Bernard de PASQUALE : Alger, 8 novembre1942 au petit matin
Bernard de PASQUALE : la guerre, la peur, la mort… Alger, 8 novembre1942 au petit matin...
PAUL HANNAUX (1899-1954) ALGER, DÉBARQUEMENT AMÉRICAIN
Cela se passe le 8 Novembre 1942, au petit matin. Je ne peux pas me tromper sur la date, car les évènements de la nuit précédente sont gravés dans ma mémoire.
Dans la nuit du 7 au 8 Novembre 1942, Alger est réveillée par un tonnerre de détonations. Par moment, des explosions sourdes font trembler les murs de l’appartement où nous habitons alors, au 10 de la Rue Duc de Cars, sur les hauts de la ville.
Je me lève terrorisé, pour me réfugier dans la chambre de mes parents, qui sont déjà debout pour essayer, du balcon, de comprendre ce qui se passe. Dans l’immeuble, d’autres personnes sont également sur leur balcon, certaines en pyjama, d’autres enveloppées dans une couverture. Mes parents échangent quelques mots avec leurs voisins. Tout le monde est inquiet.
Jusqu’ici Alger avait été épargnée par le vacarme de la guerre et des bombardements. D’où notre surprise.
Mon père se précipite sur le vieux poste radio, pour tenter de comprendre la situation. Il revient très vite sur le balcon et annonce aux voisins: c’est le débarquement des Américains. Des avions sillonnent le ciel poursuivis par les explosions des tirs de DCA.
Mon père me dit: « vas t’habiller, vite… »!!!. Le jour se lève et nous remontons la Rue Duc des Cars, jusqu’à une petite place d’où partent des escaliers qui descendent jusqu’à la Rue Michelet, à la Hauteur des « Facultés ». De cette place, à travers cette trouée, nous avons une vue panoramique de la Baie d’Alger, et le spectacle qui s’offre à nous est hallucinant.
La baie d’Alger est noire de navires de guerre, au dessus desquels flottent en l’air, des espèces de ballons dirigeables que plus tard nous nommerons « des saucisses », destinées à les protéger des attaques aériennes. Partout crépitent les tirs de mitrailleuses et les explosions.
J’ai neuf ans, et j’ai très peur. La Guerre, je ne sais pas encore ce que c’est. En 1942, il n’y a pas de télévision dans les foyers, et je ne suis encore jamais allé au cinéma: mon premier film sera pour plus tard, quand j’aurai douze ans: ce sera « Le Dictateur » de Chaplin. Je ne peux donc pas me représenter ce qu’est « la guerre ».

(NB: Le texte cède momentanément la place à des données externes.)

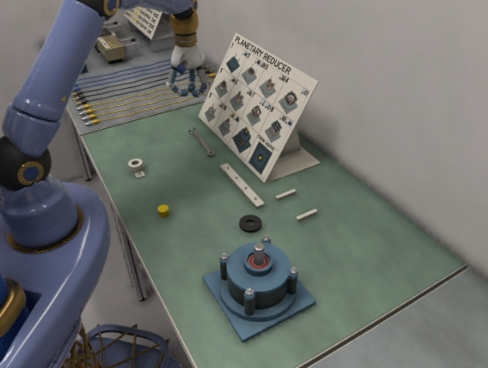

Le ciel est constellé de petit nuages noirs qui très vite se dissolvent. Ce sont les obus de la défense aérienne tirés depuis le « Fort l’Empereur ». Une odeur acre se répand. Mon père me prend par la main pour me conduire chez sa mère qui habite près de chez nous: dans son immeuble il y a une cave où nous serons à l’abri.
Pendant que nous redescendons la Rue Duc des Cars, deux voitures chargées de militaires remontent la rue à toute allure. Des voitures comme je n’en avais jamais vu. Ce sont des Jeeps de l’Armée américaine. Leurs occupants nous saluent du geste en faisant un V, l’air triomphant.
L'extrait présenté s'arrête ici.